斯諾登出逃莫斯科再轉往南美的消息來得非常突然。正當一眾本港政界領袖還在熱議港府如何應對美國的政治威嚇及妥善處理斯諾登的「善後工序」之時,原來斯氏已靜悄悄登上航班,繼續九死一生的亡命之旅。
斯諾登求仁得仁,敢於挑戰世界頭號強權的美國,其價值取向及英勇行為值得尊重,相信大多數香港市民均同情斯氏及認為本港法院會還他一個公道,倘若他留港抗爭的話,可惜他另有考慮。
對特區政府而言,斯諾登絕對是超級燙手山芋。面對美國要求特區盡快配合引渡斯氏的訴求,華盛頓咄咄逼人,美國官員語帶威嚇,特區政府採取低調回應,積極與中央溝通協調的策略,尋找最優的選項。

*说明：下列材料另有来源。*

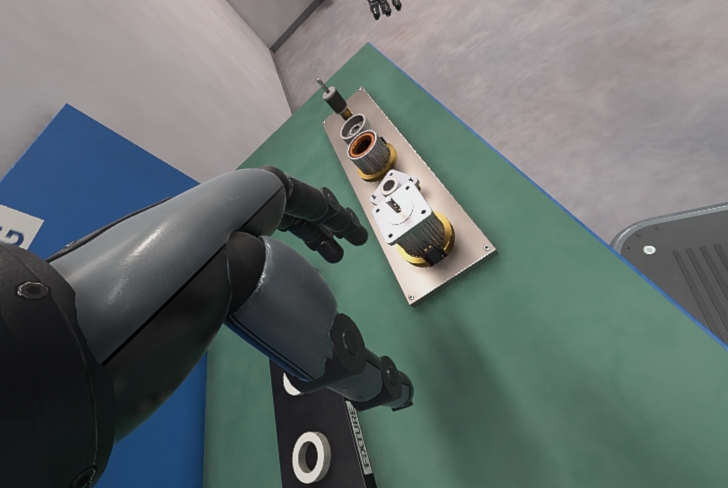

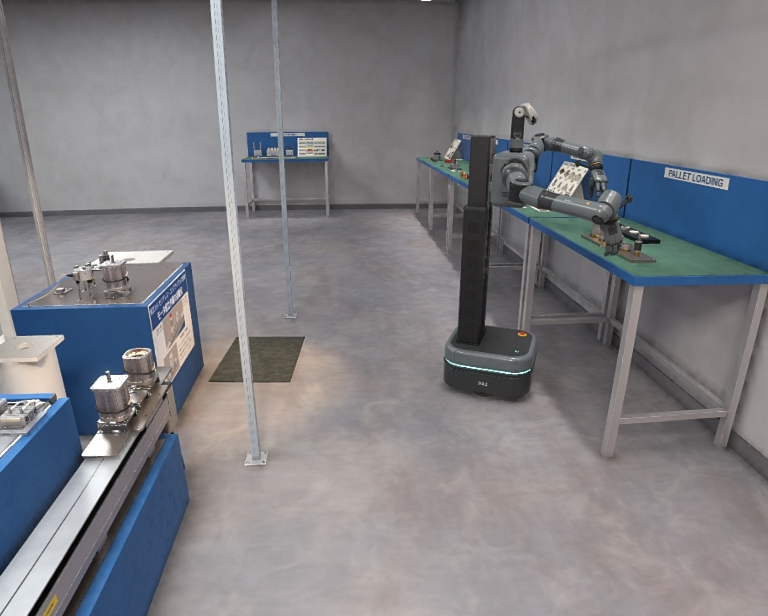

今次特區政府以美國未能提供足夠資料處理臨時拘捕令為由,無法律依據限制斯諾登離境,「放生」斯氏,令美方吃了一記悶棍,是鑽了港美司法制度銜接點的灰色地帶,美方雖然憤怒,卻也莫之奈何。
港美關係一向密切,會否受事件影響,答案是多少會有一些,但並不強烈。美國在港有大量投資,美國總商會是境外最大的商會組織,香港是進入內地的主要踏腳石,港美關係受到傷害,對美國沒有好處,估計事過境遷一段時間後,一切將如常不變。有趣的是,斯諾登最終落腳何處,目前言之尚早。
南美諸國是「美國後院」,美國特工進出自如,人身安全難有保障,未來或仍會有出人意表的發展。